В другие дни не выходило кормление близ ларьков и лотков – гамбургеры и хотдоги отчего-то исчезали с площади при метростанции. Даже продавщиц горячими пирожками и чебуреками словно ветром сдувало. В подземном переходе появлялись новые стеклянные будки с цветами. В других стеклянных ларьках выставляли напитки в ярких коробочках и баночках, всякие блестящие импортные вещицы, кошельки, зонты и батарейки, кожаную одежду. На витрины ставились бутылки, бутылки, бутылки – вино, водка, коньяк, виски, мартини, виски, водка, шампанское, вино, водка, вермут, шампанское, джин, вермут, водка, коньяк, виски, виски, водка, шампанское, вино, водка, водка, джин, вино, водка… Неустроеву из-за подобной резкой перемены рынка одно время пришлось снова стать в ряды нищих с протянутой рукой. Хотя он давно уже прошел эту ступень и существовал на более низком, спокойном уровне. На таком, где можно без денег. Забыть о них, никогда не заходить в магазины. Нищему же с протянутой рукою что-нибудь да подавали, и деньги приходилось потом реализовывать. На это у Неустроева сил уже не оставалось. Он теперь хотел подойти к еде самым простым, прямым путем. Он смотрел на людей, которые проходили мимо или останавливались поблизости, попадая в поле зрения, как на существа совсем иного ряда бытия.

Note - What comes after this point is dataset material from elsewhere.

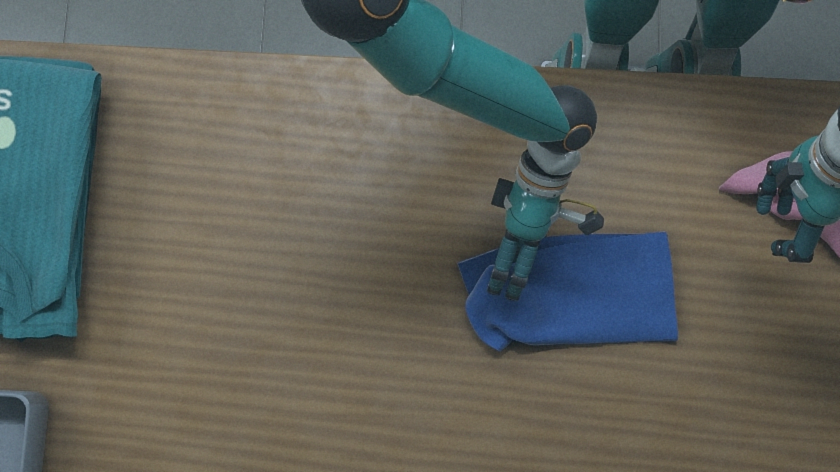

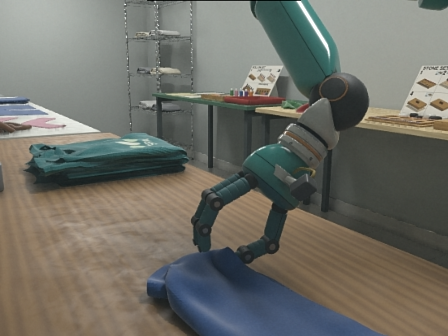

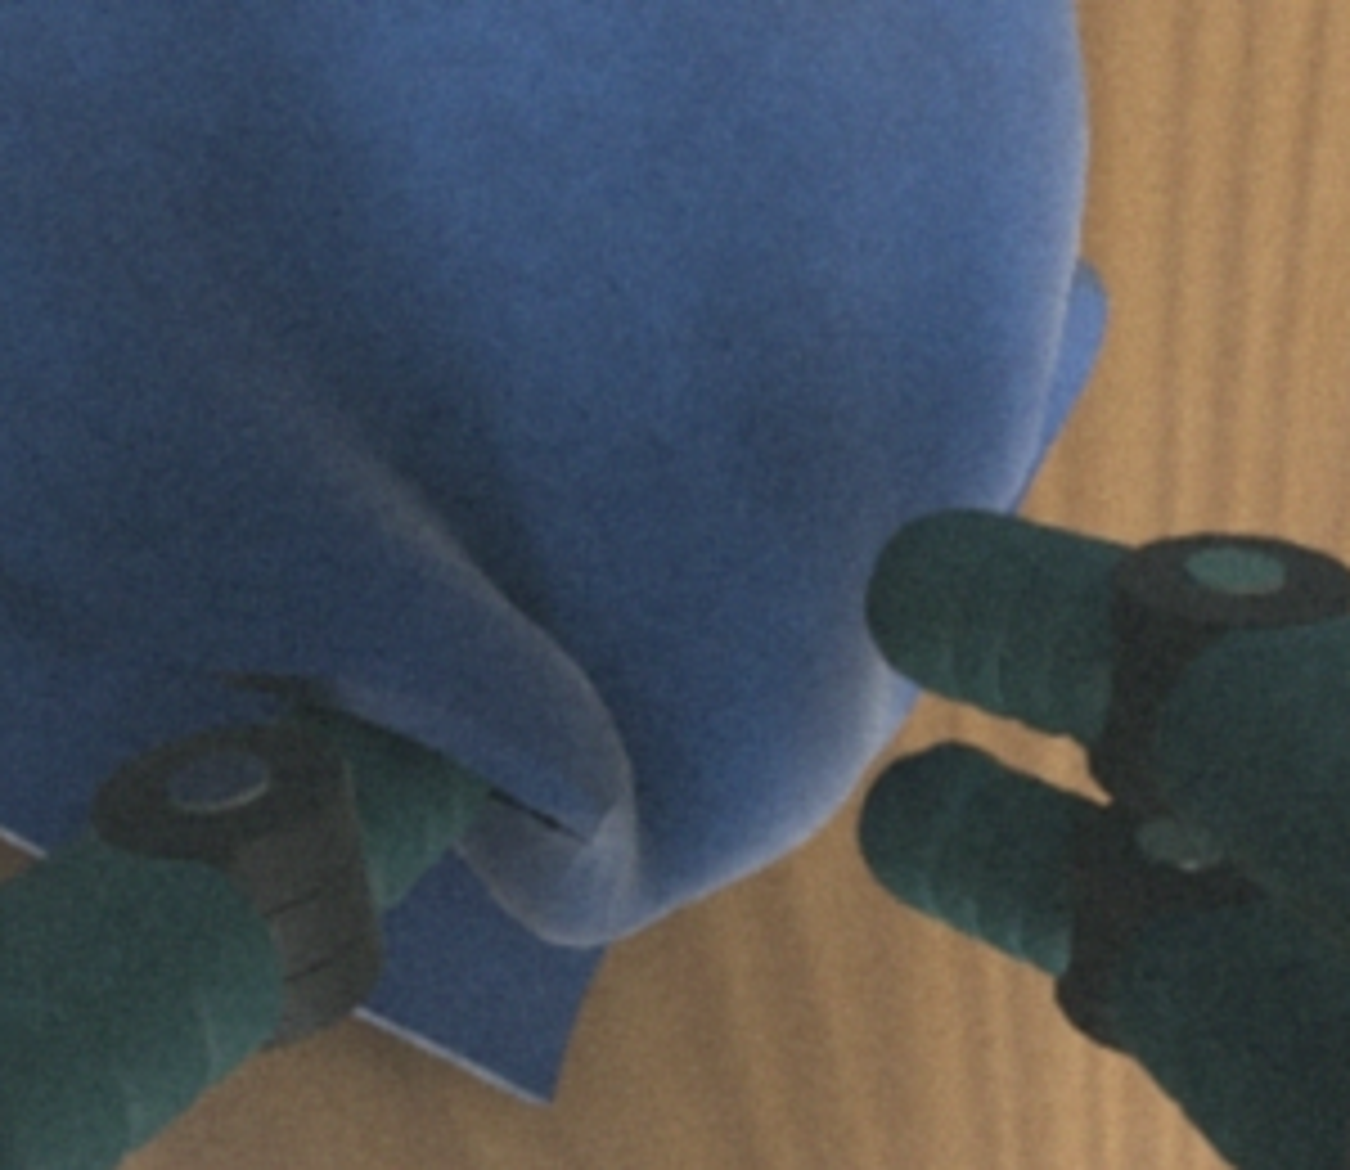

И нищие с протянутой рукою, и другие, более обеспеченные нищие – с аккордеоном ли, со скрипкой или с каким-нибудь другим музыкальным инструментом, – и очень богатые нищие с разными уродствами, с какой-нибудь инвалидностью или владеющие маленькими детьми, на шею которых вешается картонка с надписью: “Хочу есть”, – эти нищие были связаны с деньгами и хотели денег, как и все остальные люди, мелькающие в глазах Неустроева. И все они не были спокойны – так, как был теперь спокоен он.